Передав Шелленбергу папки с материалами из Стокгольма и Парижа, обсудив шифровки, поступившие за ночь из Чехословакии, он в конце беседы как бы между прочим сказал:
– А теперь о мелочах… Отправьте тройку верных людей в Бургос и организуйте поездку на фронт для Пальма вместе с парой итальянцев или испанцев – кого не жаль. И пусть на передовой наши люди ликвидируют их: если мы уберем одного Пальма – это может вызвать ненужные сплетни, а так – на войне, как на войне. Это он раскрыл фирму Вельтена, больше некому. Играть с ним сейчас опасно, опять-таки война есть война. Когда нет доказательств, верных, как аксиома, подозрительного человека, который может серьезно мешать, надо убирать; это единственно разумный путь в дни, когда предстоят новые битвы.

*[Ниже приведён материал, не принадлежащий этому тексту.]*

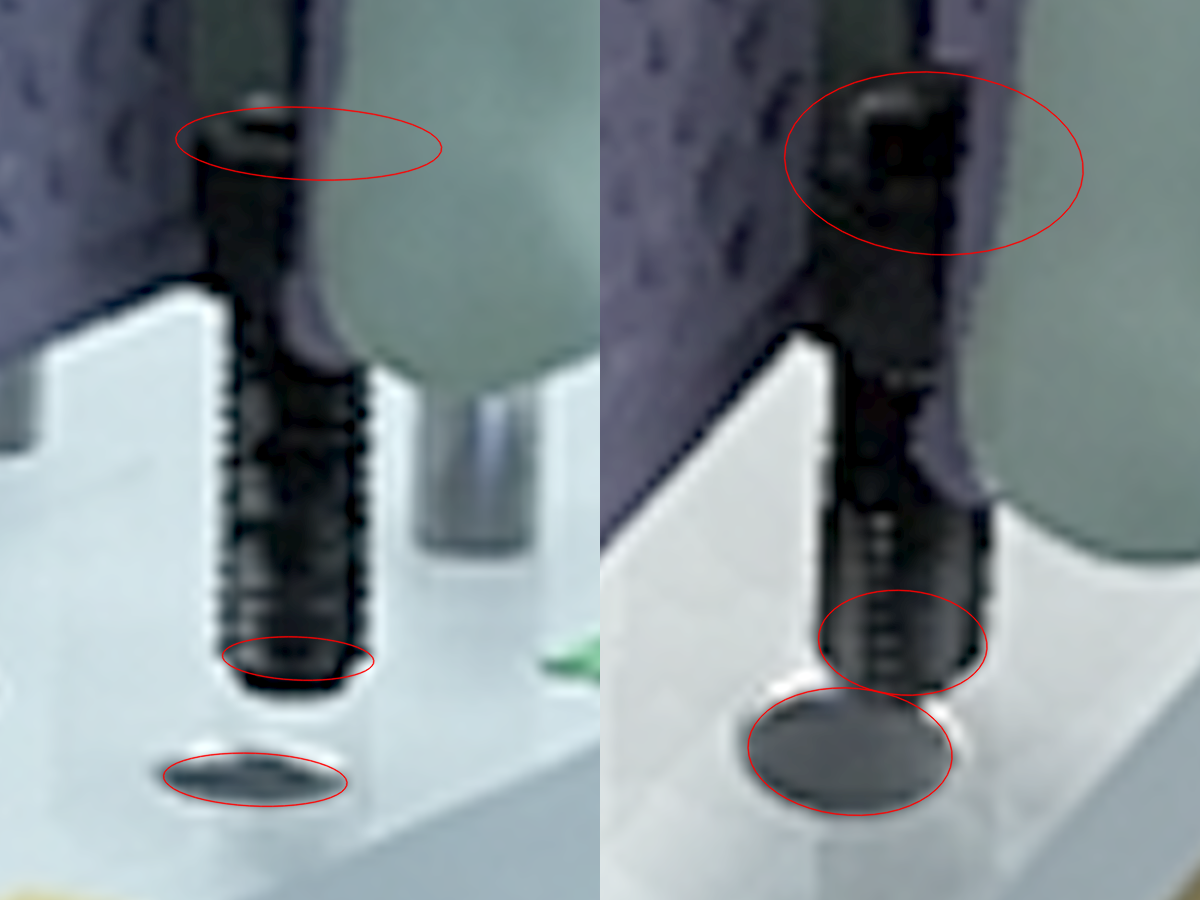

– Хорошо. Я сейчас же радирую Лерсту.
– Не надо. Он пытается вербовать латыша, пусть себе… Это надо сделать тихо и спокойно, чтобы не сталкивать лбами Франко с Европой, сейчас это нецелесообразно.

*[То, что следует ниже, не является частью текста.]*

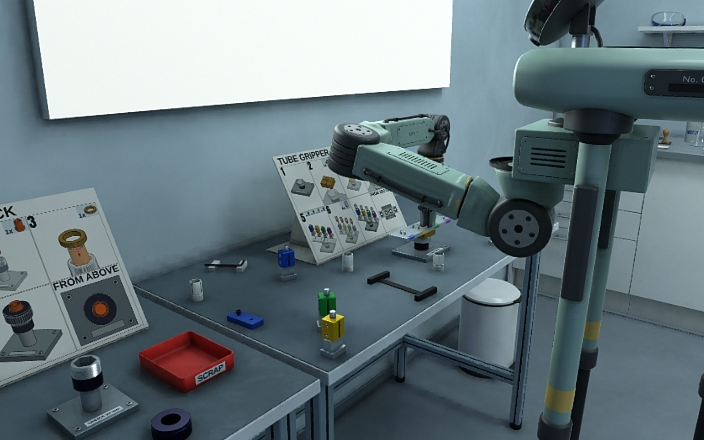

…Газеты Бургоса вышли с большими красными шапками: «Варварство Мадрида продолжается. Вчера под Уэской, в горах, бандиты обстреляли машину военных корреспондентов. Мигель Фернандес Паселья из «Нуэво Диарио» и Викторио Лучиано из «Пополо дель Италиа» убиты; латышский корреспондент Ян Пальма, сотрудничающий в британской прессе, тяжело ранен. Попирая все и всяческие нормы международного права, красные обстреливают госпитали, машины журналистов, мирные селения. Гнев испанского народа обрушится карающим мечом на кремлевских марионеток, засевших в Мадриде и Барселоне».
Штирлиц продолжал бушевать. Он не лез с кулаками на Пальма. Он умел бушевать иначе – отходил к окну, сцеплял пальцы за спиной и, переступая с мысков на пятки, вколачивал фразы, словно гвозди:
– Вы сказали, Пальма, что это именно наши люди хотели вас угрохать под Уэской. Вы утверждаете, что в вас стреляли не красные, а коричневые – то есть мы. Почему же вы остались после ранения здесь? Почему вы не уехали в свою родную Ригу? Или, на худой конец, в любимый вами Лондон?

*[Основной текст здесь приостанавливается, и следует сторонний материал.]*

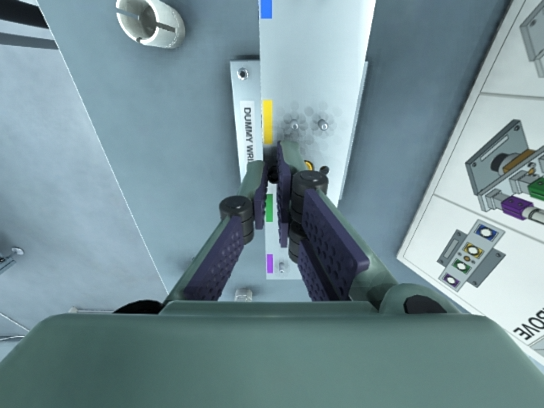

– Я остался потому, что во мне до сих пор живут сомнения, Штирлиц. Окончательные решения я принимаю, лишь когда сомнениям места не остается. Тогда я принимаю единственное решение. Если в меня, друга Германии, стреляют немцы, значит, что-то случилось; значит, враги пытаются нас поссорить, мягко говоря.
– Какие враги?! – крикнул Хаген и осекся, потому что Штирлиц повернулся и отошел от окна. – Какие враги, господин Пальма? – повторил он тихо.
– Наши с вами, – ответил Пальма. – Наши общие враги…
Штирлиц снова включил лампу и направил яркий свет в лицо Яну.
– Хорошо… Поговорим о наших общих врагах…
Узнав о ранении Яна, Мэри Пейдж приехала в посольство Латвии – за десять минут до того, как клерки закончили свой рабочий день. Сначала швейцар учтиво объяснял этой красивой женщине, что посещение посольства в столь поздний час нецелесообразно, но потом, видя, что все разговоры бесполезны, соединил даму с советником Петерисом, который немедленно согласился принять ее.
– Вы уже знаете? – спросила Мэри.
– Да.
– Вы можете помочь мне получить испанскую визу сегодня же?
– Нет.
– Что говорят врачи?
– Врачи пока молчат. Это же ранение в голову…
– Вы думаете…
– Я думаю, что Ян пролил кровь не на той стороне и не за то дело.
– По-вашему, было бы лучше проливать кровь на стороне красных?
– А подыхать за фашистов?
– Сейчас я не сужу, когда, на чьей стороне и почему он пролил свою кровь, Петерис. Я сейчас просто жалею кровь – его кровь, понимаете? Вы же его друг…
– Мы были друзьями, Мэри. Так вернее. Как мне это ни обидно. Что вы собираетесь делать в Испании?